Experimental study of subcooled boiling pool heat transfer and its “hook back” phenomenon on micro/nanostructured surfaces

This study presents the pool boiling heat transfer of gas dissolved FC-72 on micro/nanostructured surfaces. The micro/nanostructured surfaces, named LS30, LS70, LS100, LS200, LS400 and LS800 were fabricated by femtosecond laser processing (the number after LS specifies the spacing in μm). The experiments were conducted at different subcooled degrees (ΔT _sub ) of 1 K, 15 K, 25 K and 35 K. For comparison, the pool boiling heat transfer performance of a smooth surface was also tested. It was found that the critical heat flux (CHF) enhancement of micro/nanostructured surfaces increases with increase in subcooling.
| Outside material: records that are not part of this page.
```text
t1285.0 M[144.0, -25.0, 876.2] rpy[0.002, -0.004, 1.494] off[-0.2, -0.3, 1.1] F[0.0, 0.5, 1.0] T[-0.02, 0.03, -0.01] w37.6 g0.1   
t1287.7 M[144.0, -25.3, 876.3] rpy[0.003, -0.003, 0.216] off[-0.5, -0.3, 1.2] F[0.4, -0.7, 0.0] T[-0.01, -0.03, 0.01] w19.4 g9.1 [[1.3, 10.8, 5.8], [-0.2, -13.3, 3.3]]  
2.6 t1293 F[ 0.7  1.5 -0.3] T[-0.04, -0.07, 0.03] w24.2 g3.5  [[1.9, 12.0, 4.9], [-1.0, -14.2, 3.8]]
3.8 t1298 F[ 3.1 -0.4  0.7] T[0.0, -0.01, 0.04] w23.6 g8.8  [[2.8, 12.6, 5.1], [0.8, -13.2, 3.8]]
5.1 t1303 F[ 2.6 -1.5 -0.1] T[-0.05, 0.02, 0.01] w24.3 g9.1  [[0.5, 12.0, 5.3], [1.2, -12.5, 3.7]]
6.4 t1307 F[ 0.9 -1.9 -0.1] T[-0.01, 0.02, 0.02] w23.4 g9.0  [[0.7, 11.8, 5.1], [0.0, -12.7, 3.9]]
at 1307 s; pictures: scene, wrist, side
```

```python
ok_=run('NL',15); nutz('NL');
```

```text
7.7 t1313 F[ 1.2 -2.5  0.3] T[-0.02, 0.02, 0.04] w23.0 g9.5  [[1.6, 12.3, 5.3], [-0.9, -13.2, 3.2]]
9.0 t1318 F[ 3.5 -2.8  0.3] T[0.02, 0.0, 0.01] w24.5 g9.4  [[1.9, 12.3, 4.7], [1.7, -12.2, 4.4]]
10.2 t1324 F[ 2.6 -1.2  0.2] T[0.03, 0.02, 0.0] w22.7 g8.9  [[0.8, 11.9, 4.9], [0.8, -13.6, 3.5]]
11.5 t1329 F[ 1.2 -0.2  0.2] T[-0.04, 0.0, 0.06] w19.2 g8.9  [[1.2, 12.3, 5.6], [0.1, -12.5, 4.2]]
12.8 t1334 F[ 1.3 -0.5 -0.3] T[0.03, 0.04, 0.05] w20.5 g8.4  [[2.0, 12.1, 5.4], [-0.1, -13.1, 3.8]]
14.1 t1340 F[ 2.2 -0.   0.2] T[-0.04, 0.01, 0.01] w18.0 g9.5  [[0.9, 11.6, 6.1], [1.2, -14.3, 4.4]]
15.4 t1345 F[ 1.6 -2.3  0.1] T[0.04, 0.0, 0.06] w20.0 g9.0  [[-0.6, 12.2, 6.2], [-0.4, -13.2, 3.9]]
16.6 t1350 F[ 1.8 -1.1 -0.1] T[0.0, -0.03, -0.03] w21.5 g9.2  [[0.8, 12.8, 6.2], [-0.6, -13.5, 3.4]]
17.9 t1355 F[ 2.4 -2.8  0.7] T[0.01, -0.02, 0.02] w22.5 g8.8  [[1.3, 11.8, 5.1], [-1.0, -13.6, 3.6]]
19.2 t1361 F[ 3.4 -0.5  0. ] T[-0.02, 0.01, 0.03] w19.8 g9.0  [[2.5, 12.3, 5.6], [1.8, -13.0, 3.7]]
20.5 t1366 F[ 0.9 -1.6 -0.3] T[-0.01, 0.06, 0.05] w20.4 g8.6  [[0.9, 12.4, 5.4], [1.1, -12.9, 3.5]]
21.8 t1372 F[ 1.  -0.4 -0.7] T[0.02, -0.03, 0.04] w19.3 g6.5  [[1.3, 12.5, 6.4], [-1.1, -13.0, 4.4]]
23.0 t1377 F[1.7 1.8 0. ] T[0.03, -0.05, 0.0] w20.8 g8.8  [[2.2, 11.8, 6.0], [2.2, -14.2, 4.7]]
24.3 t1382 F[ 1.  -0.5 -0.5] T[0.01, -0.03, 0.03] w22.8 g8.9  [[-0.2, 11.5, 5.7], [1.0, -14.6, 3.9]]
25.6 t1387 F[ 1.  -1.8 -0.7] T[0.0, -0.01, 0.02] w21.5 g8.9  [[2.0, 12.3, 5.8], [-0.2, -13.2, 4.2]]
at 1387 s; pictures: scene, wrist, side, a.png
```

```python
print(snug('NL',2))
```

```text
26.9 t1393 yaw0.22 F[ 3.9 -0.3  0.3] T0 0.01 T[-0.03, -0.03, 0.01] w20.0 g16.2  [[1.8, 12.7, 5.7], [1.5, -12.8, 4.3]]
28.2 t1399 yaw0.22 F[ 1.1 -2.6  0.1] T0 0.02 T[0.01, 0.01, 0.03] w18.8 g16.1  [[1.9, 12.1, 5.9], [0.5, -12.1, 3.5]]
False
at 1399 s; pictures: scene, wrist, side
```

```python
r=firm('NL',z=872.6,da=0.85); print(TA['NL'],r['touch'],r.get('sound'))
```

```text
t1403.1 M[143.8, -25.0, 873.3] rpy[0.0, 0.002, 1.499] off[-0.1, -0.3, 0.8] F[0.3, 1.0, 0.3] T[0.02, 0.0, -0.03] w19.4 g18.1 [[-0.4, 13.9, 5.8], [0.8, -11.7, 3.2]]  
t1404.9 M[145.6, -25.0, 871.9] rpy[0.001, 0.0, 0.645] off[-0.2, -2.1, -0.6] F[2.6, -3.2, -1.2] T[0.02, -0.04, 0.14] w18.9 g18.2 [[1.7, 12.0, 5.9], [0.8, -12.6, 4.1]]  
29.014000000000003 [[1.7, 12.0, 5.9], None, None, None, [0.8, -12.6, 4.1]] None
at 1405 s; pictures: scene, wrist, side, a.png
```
The maximum CHF of micro/nanostructured surfaces are 1.67, 1.82, 1.95 and 2.06 times larger than that of SS at ΔT _sub = 1, 15, 25 and 35 K, respectively. The processing spacing has pronounced effects on the sensitivity of CHF to subcooling. The CHF of LS30 is enhanced 163% at ΔT _sub = 35 K, while the only a 90% enhancement was obtained for LS800. The “hook back” phenomenon characterized as wall superheat decrease with increasing heat flux on boiling curves at high heat fluxes can be observed on LS30, LS70, LS100, LS200 and LS400. This phenomenon is more clear at the lower subcooling and the lager nanoporous structure covered area.